The height of T. diffusa did show no significant differences between populations when was analyzed by itself; however, in the set of variables treated by the analysis of discriminant functions, it was significant. This analysis maximizes the differences between populations, and plant height was the variable that showed the least variation, so the probability that the differences of height of T. diffusa in Jaumave and Güémez is very low. The higher height of T. diffusa was found under natural shade conditions in Jaumave. The influence of light on the plant growth also has been found in T. trioniflora Sims plants that increased foliar area and decreased foliar thickness in response to shade (Kahar 2009). The species T. diffusa may need a plant that provides protection and offers specific microclimatic conditions for greater growth and development, as found for many arid and semiarid species (Steenbergh & Lowe 1969, Flores & Jurado 2003); for this reason, plants of this species are usually found under trees and between plants with thorns, in microenvironments formed under nurse plants (Alcaraz-Meléndez & Véliz-Murillo 2006). The relationship of height of the plant and exposure to light was not significant in the Güémez plants, this could be due that in this site the vegetation is denser and greater precipitation occurs (INEGI 2014).
Flowering is a condition that was not related to the exposure to light, similar to findings for Coffea arabica L. that did no show significant differences between the numbers of flowers considering shade treatments (Estívariz & Muschler 1997). However, it differs from other species, where different light conditions have a great influence on flowering, advancing or delaying it (Benvenuti et al. 1994, Valverde et al. 2009).

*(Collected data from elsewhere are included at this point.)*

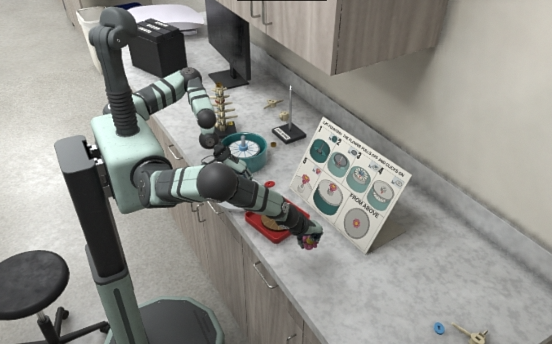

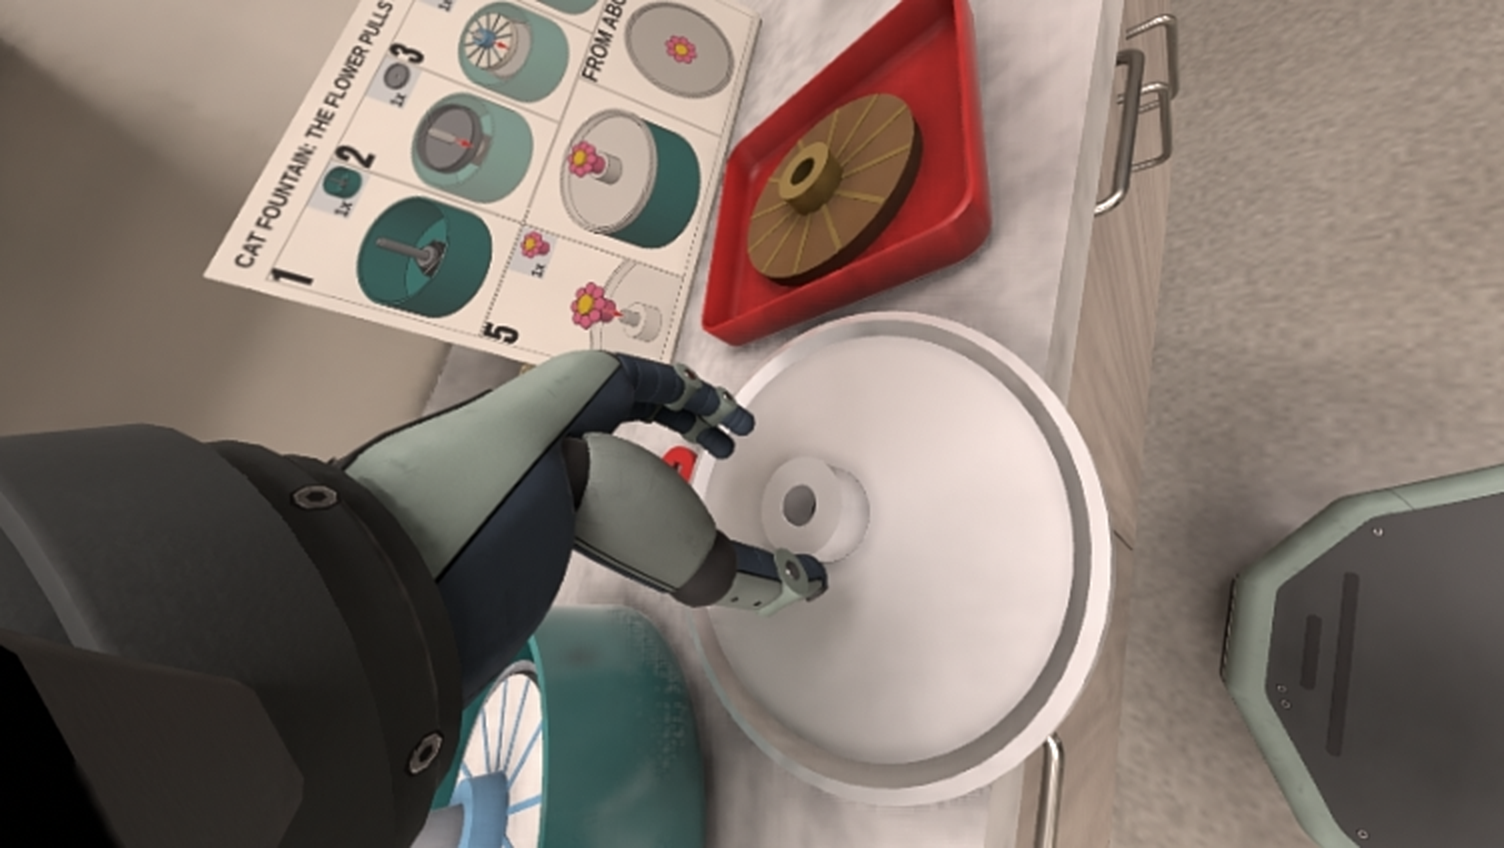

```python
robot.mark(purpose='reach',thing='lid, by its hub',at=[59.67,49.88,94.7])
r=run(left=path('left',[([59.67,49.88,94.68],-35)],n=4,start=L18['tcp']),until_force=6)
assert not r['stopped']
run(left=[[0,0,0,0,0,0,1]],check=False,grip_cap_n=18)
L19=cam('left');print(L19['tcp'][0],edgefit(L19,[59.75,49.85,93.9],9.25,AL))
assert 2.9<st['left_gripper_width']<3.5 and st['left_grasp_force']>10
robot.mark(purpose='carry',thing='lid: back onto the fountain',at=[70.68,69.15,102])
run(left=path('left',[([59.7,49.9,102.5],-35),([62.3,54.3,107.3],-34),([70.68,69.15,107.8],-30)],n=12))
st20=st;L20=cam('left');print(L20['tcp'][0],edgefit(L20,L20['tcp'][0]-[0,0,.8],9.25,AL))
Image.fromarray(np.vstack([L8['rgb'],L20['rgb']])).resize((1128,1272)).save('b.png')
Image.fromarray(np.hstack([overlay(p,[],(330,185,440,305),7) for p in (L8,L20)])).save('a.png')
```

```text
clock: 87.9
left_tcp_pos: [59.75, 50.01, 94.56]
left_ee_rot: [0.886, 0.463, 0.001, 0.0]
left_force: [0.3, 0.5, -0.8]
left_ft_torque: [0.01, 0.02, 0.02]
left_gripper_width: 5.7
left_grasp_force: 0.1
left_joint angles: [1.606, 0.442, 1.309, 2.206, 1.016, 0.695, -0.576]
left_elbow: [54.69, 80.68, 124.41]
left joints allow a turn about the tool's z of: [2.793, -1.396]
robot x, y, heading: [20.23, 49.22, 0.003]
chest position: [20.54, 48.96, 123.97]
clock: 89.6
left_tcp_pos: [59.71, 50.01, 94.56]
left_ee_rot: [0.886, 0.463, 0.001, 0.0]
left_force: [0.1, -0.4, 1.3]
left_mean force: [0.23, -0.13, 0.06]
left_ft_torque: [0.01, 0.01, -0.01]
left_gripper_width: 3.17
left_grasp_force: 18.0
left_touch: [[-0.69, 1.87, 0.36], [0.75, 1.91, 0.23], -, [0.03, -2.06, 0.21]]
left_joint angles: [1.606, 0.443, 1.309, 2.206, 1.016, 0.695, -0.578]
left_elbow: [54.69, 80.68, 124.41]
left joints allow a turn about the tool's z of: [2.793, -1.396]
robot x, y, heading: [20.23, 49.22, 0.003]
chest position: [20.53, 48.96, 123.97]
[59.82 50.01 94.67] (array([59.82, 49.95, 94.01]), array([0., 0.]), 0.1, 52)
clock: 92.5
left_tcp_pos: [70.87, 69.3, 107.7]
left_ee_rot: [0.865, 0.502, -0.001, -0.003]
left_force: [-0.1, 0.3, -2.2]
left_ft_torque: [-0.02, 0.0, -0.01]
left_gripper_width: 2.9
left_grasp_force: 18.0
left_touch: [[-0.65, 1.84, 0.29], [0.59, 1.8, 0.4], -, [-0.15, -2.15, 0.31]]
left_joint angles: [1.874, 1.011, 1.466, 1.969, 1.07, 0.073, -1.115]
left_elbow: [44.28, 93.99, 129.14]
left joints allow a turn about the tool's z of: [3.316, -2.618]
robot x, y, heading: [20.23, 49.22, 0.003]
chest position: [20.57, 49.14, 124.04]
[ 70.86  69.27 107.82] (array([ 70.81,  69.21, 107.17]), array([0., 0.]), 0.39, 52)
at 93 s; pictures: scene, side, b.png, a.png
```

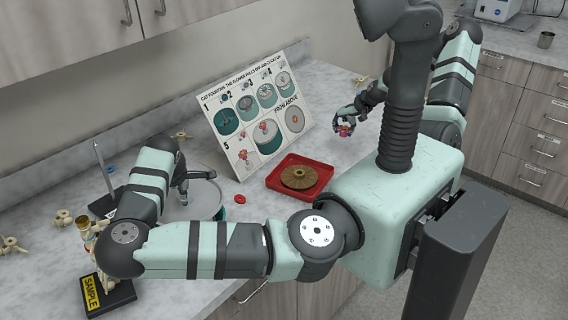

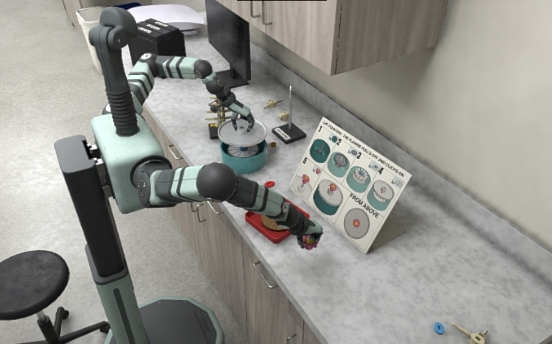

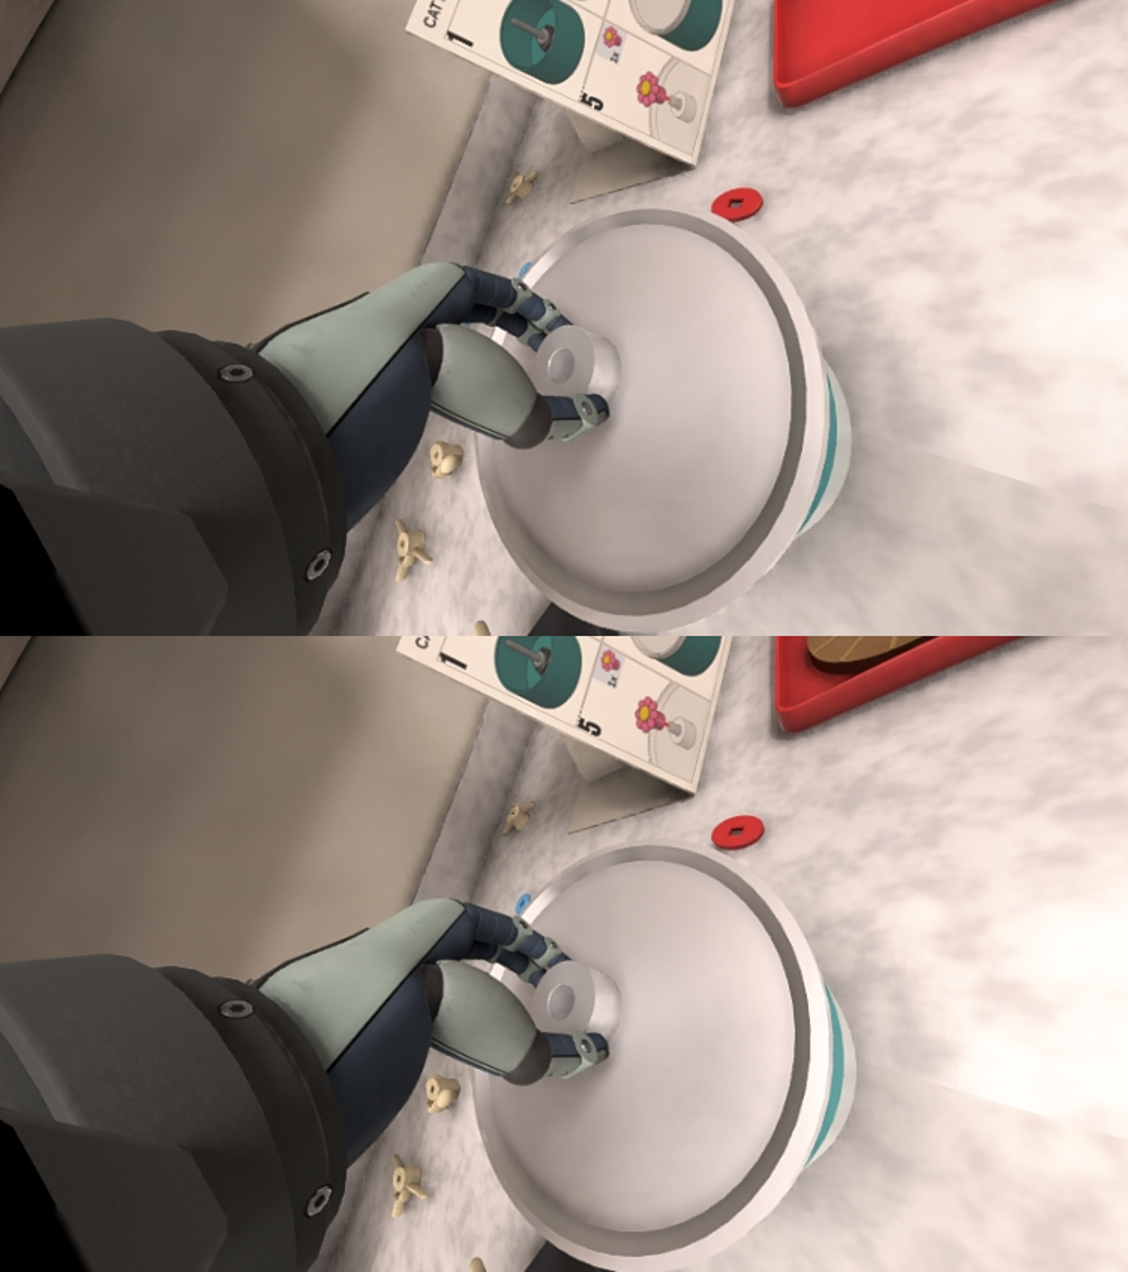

In conclusion, plants of T. diffusa from Jaumave and Güémez populations were morphologically different. Those of Jaumave had smaller number of branches and smaller leaves in comparison with the plants of Güémez; which was related to the greater precipitation that occur in Güémez in comparison with Jaumave. These differences are mainly marked by the density of the branches, which had a negative relationship with the height of the plants, so that, at a greater height of the plant, the density of the branches decreases.
These results contribute to understanding the growth plasticity of the useful species T. diffusa and could enhance the propagation of large numbers of cultivated individuals outside their habitats, promoting ex situ conservation. In addition, knowledge on the phenotypic plasticity of this species can help understand and predict their adaptive response to climate change and potential changes in plant distribution due to the loss of nurse plant species.